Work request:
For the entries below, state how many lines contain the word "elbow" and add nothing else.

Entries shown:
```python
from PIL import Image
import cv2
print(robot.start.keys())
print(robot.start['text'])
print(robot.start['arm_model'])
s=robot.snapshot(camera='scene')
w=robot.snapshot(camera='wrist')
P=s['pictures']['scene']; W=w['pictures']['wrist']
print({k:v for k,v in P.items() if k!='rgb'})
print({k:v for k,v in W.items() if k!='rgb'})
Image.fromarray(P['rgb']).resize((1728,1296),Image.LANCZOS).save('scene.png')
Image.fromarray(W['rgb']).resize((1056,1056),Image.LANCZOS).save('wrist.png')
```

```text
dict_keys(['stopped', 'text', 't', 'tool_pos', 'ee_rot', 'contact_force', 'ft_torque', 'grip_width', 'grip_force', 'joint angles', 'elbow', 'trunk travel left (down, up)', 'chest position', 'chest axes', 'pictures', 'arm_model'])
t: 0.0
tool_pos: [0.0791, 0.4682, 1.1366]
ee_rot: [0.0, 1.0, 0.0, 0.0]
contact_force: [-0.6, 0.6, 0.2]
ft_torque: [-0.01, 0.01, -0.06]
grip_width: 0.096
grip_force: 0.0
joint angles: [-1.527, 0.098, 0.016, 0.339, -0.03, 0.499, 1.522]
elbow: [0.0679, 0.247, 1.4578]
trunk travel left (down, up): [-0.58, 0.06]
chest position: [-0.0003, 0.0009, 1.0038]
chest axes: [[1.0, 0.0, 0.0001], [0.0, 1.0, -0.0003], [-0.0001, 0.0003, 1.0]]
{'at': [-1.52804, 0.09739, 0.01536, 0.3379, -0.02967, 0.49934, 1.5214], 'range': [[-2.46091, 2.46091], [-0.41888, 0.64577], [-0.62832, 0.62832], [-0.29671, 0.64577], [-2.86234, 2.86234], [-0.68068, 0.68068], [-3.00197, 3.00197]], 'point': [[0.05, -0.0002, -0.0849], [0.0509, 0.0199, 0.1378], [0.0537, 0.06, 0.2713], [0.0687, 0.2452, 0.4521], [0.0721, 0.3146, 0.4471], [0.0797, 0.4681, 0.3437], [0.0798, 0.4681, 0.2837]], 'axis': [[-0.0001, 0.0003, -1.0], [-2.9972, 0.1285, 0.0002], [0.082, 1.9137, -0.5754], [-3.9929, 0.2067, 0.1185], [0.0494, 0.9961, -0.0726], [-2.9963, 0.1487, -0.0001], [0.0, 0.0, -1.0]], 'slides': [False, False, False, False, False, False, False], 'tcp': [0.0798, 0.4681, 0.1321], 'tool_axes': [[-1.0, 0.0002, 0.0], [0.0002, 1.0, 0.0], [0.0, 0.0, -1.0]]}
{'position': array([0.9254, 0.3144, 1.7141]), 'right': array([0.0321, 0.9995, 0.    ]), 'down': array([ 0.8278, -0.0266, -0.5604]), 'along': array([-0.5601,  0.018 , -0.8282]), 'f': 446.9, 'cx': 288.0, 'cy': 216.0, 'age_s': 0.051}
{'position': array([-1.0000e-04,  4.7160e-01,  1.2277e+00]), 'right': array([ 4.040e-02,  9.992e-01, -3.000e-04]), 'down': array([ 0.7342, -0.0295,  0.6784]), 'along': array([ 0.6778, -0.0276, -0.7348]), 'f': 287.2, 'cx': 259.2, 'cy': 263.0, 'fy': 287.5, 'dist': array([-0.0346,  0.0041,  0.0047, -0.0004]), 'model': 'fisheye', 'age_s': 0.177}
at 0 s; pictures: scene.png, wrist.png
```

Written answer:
2